CONCERNED FOR THE FUTURE OF U.S. MEDICAL CARE
I am the widow of a man who had non-Hodgkin lymphoma that turned into progressive multifocal leukoencephalopathy following experimental treatment with Rituxan (rituximab ) and Revlimid (lenalidomide). He was disabled, had a very low income and was insured by Medicare parts A, B and D. The subsidies he received for help with costs of insurance and treatments were what made it possible to treat his cancer and give us seven years together after his initial stage 4 diagnosis.
I am so concerned for the future of medical care for people without access to medical insurance or money to cover the costs of treatments.
The idea that our government is headed by people who don’t seem to care about those in need is abhorrent and terrifying. Thank you for mentioning the debates taking place in our nation’s capital and across the land.
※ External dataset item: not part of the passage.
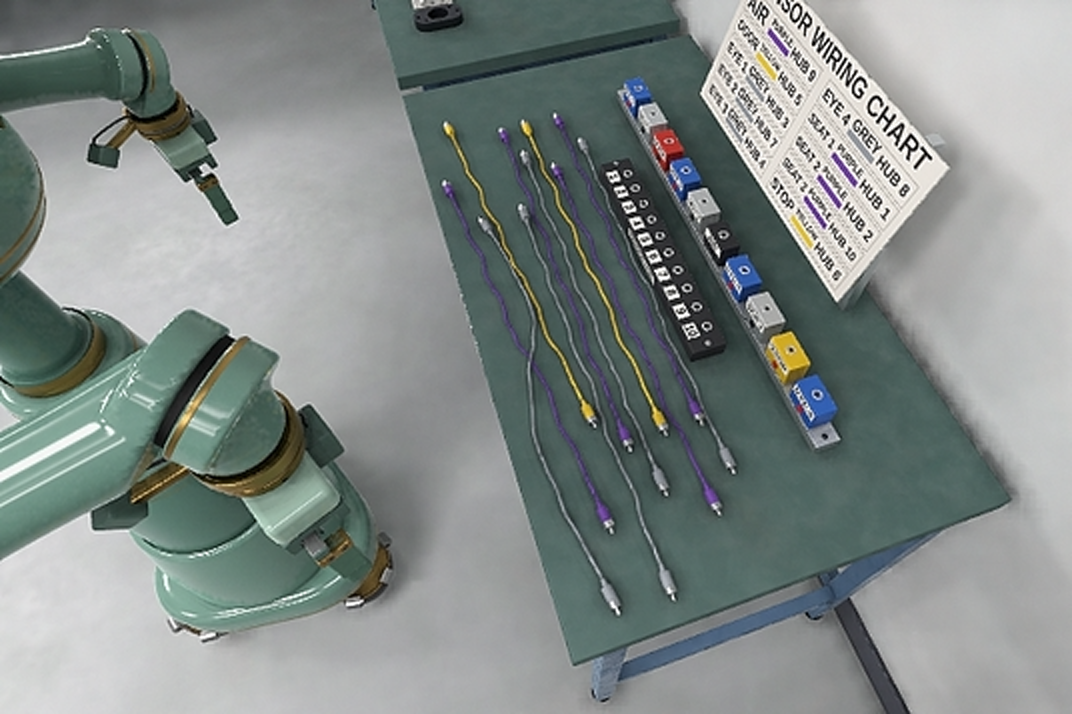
We need to advocate for all people’s access to insurance, so they’ll have health care and the potential of long lives.
AN OPTION FOR PRESERVING HAIR
There’s been much reported lately about cooling caps to save one’s hair when undergoing chemotherapy, but something also needs to be mentioned about a simple, inexpensive, no-side-effect alternative called Biotin. In 2013, I lost half my hair on FOLFOX chemotherapy for advanced colon cancer. In 2014, I lost nearly all of it to (the chemotherapy regimen) FOLFIRI. When I started losing clumps of hair last fall on the targeted drug Stivarga (regorafenib), I did frantic research and asked my oncologist about taking Biotin. She said it was fine. Memorial Sloan Kettering Cancer Center’s website recommends 2,500 micrograms a day.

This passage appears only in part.